By setting the relative positions of the halogen lamps 12 and 14 provided inside the respective reflecting sections 42a and 42b in this way, the reflection angles of the reflecting sections 42a and 42b are determined differently. Therefore, it is natural that the light incident into the cavity substantially has different light densities. Therefore, according to this embodiment, the light applied to the heating object can be made to have different densities.

As described above, according to the present invention, in the reflection of light from a plurality of halogen lamps on the reflecting plate, by having different reflection angles, the technical gist of the present invention is to provide uniform light inside the cavity. It can be seen that.
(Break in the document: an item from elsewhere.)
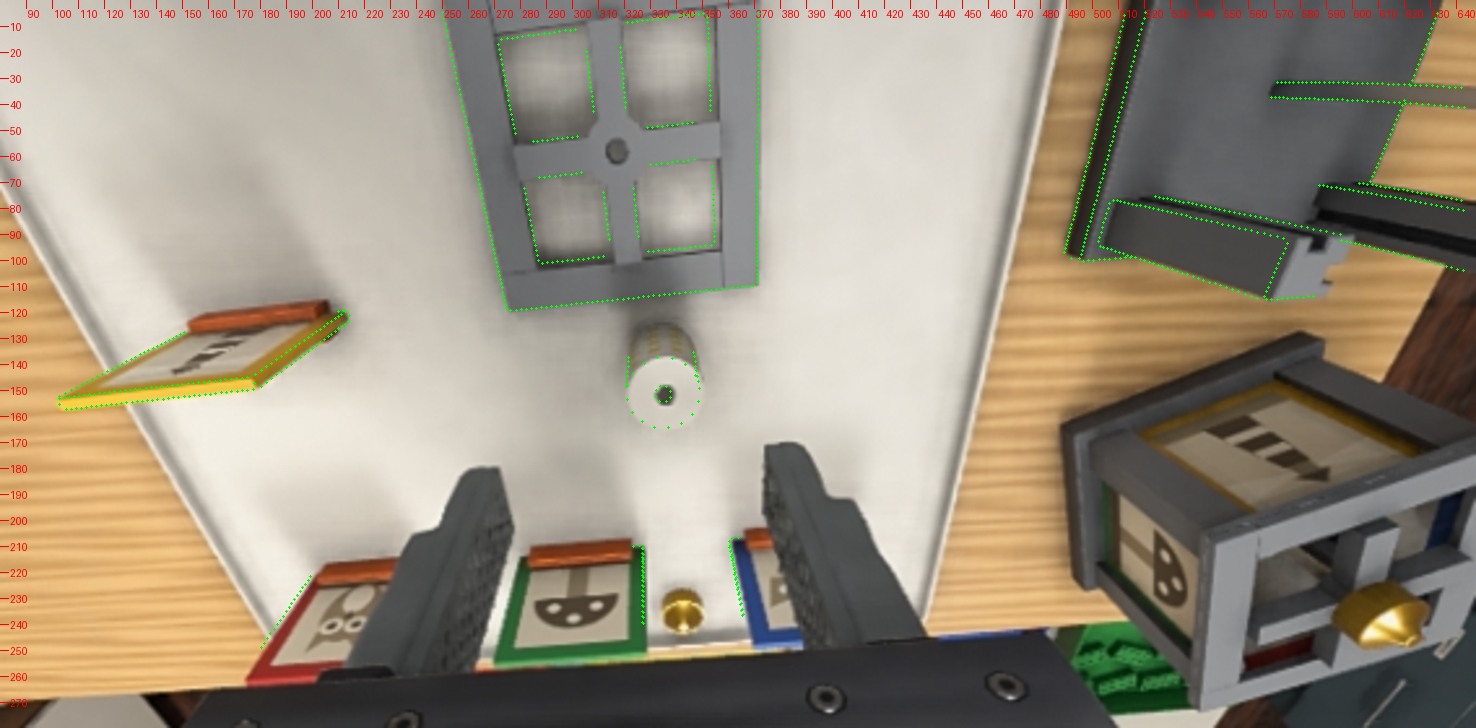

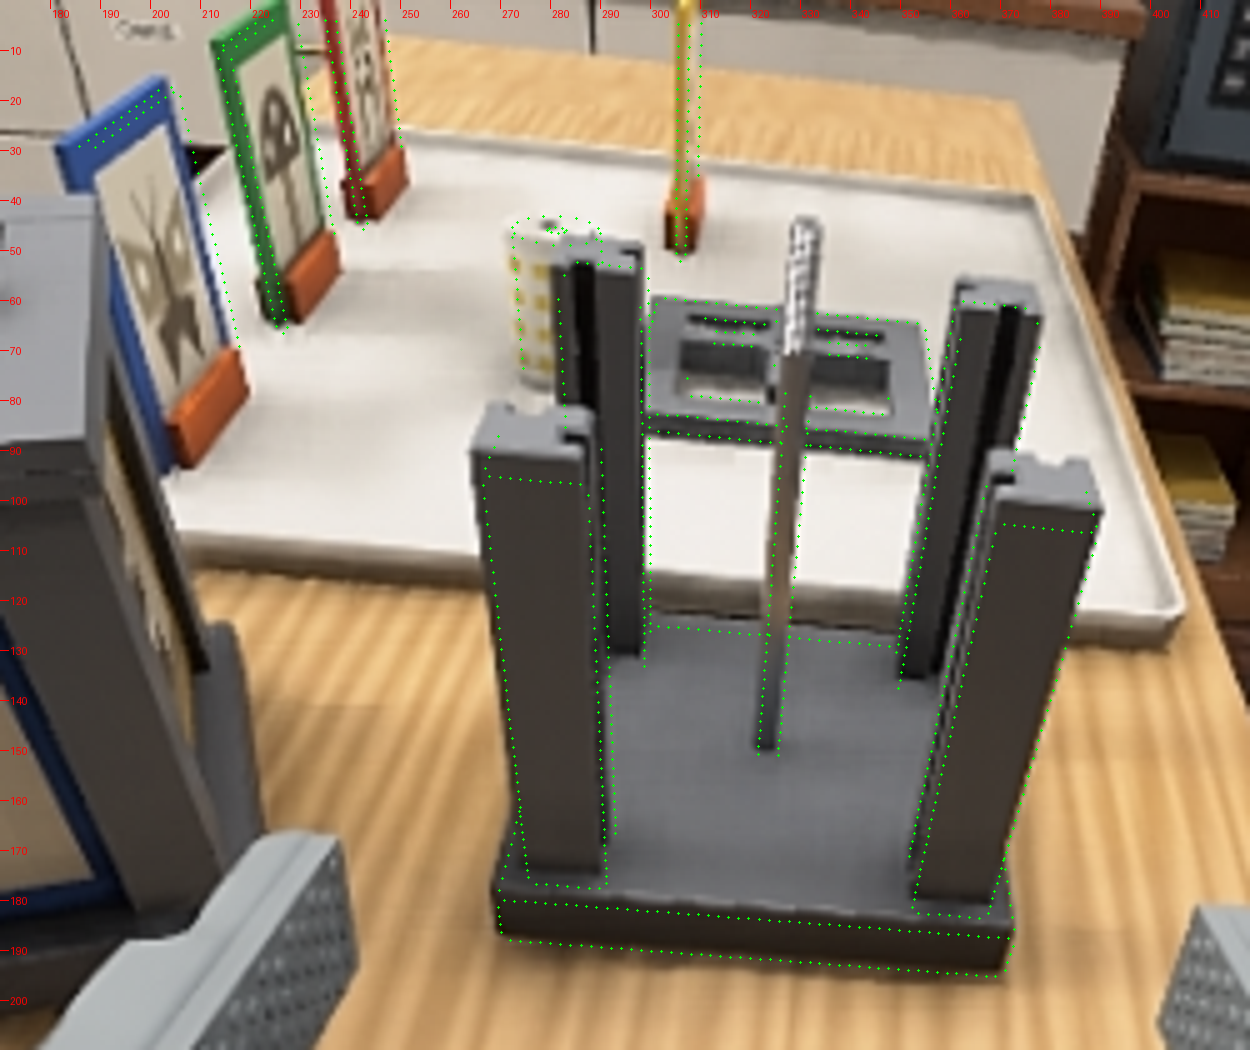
According to the present invention as described above, by varying the density of light incident into the cavity in which the heating target is located, by molding to have a uniform light distribution as a whole, it is possible to achieve uniform heating.

Claims (3)

A plurality of light emitting lamps generating light of a predetermined wavelength; Reflecting light from the light emitting lamp into the cavity, and including a plurality of reflecting portions reflecting light from the light emitting lamp so that the distribution of light reflected into the cavity is different; The light emitting lamp reflecting structure of the microwave oven, characterized in that even light reflection is possible throughout the cavity. The light emitting lamp reflecting structure of claim 1, wherein the plurality of reflecting parts are formed in the same shape but have different dimensions. A plurality of reflectors for reflecting light into the cavity; Light emitting lamp reflection of a microwave oven, which is provided inside the reflector to generate light reflected into the cavity, and includes a plurality of light emitting lamps installed at different relative positions in each reflecting unit. rescue.